Ancient Egyptian Mummy Genomes Suggest an Increase of Sub-Saharan African Ancestry in Post-Roman Periods Krause et al. Egypt, located on the isthmus of Africa, is an ideal region to study historical population dynamics due to its geographic location and documented interactions with ancient civilizations in Africa, Asia, and Europe.

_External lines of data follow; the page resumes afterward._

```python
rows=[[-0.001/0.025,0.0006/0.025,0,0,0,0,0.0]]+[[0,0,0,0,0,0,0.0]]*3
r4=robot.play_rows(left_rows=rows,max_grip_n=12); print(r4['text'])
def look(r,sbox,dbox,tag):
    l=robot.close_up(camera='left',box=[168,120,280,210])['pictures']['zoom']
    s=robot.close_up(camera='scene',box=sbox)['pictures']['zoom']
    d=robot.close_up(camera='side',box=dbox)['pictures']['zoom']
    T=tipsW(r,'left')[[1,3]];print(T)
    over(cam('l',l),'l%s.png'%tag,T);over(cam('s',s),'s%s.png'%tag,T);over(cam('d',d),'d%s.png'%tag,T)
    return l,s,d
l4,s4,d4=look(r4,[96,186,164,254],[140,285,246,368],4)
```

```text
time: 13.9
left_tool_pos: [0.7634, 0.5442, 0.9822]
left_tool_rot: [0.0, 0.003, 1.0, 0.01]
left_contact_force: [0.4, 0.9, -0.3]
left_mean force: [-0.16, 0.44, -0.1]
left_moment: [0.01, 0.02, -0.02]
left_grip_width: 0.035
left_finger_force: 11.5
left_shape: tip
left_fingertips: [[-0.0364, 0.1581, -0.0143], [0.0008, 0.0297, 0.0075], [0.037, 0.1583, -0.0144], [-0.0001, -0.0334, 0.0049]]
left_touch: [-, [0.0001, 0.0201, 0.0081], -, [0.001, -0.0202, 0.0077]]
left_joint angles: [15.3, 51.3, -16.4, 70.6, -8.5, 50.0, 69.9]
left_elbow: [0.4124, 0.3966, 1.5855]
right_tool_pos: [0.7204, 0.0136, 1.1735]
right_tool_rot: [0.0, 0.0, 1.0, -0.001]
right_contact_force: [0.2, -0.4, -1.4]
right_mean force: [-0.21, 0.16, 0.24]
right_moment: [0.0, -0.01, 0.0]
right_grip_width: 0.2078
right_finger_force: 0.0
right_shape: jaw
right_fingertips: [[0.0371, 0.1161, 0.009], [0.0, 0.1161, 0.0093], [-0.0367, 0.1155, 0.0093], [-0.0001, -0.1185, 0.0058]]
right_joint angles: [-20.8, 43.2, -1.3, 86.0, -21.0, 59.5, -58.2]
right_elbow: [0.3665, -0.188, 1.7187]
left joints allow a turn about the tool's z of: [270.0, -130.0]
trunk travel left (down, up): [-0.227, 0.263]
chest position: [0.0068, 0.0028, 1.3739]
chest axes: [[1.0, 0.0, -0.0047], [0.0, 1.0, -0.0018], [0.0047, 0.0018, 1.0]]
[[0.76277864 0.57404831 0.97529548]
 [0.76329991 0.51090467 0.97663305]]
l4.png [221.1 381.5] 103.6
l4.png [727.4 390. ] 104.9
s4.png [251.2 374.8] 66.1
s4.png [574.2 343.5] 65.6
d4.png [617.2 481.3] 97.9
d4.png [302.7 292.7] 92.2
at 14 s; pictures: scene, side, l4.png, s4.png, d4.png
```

Particularly, in the first millennium BCE Egypt endured foreign domination leading to growing numbers of foreigners living within its borders possibly contributing genetically to the local population. Here we mtDNA and nuclear DNA from mummified humans recovered from Middle Egypt that span around 1,300 years of ancient Egyptian history from the Third Intermediate to the Roman Period. Our analyses reveal that ancient Egyptians shared more Near Eastern ancestry than present-day Egyptians, who received additional Sub-Saharan admixture in more recent times. This analysis establishes ancient Egyptian mummies as a genetic source to study ancient human history and offers the perspective of deciphering Egypt’s past at a genome-wide level.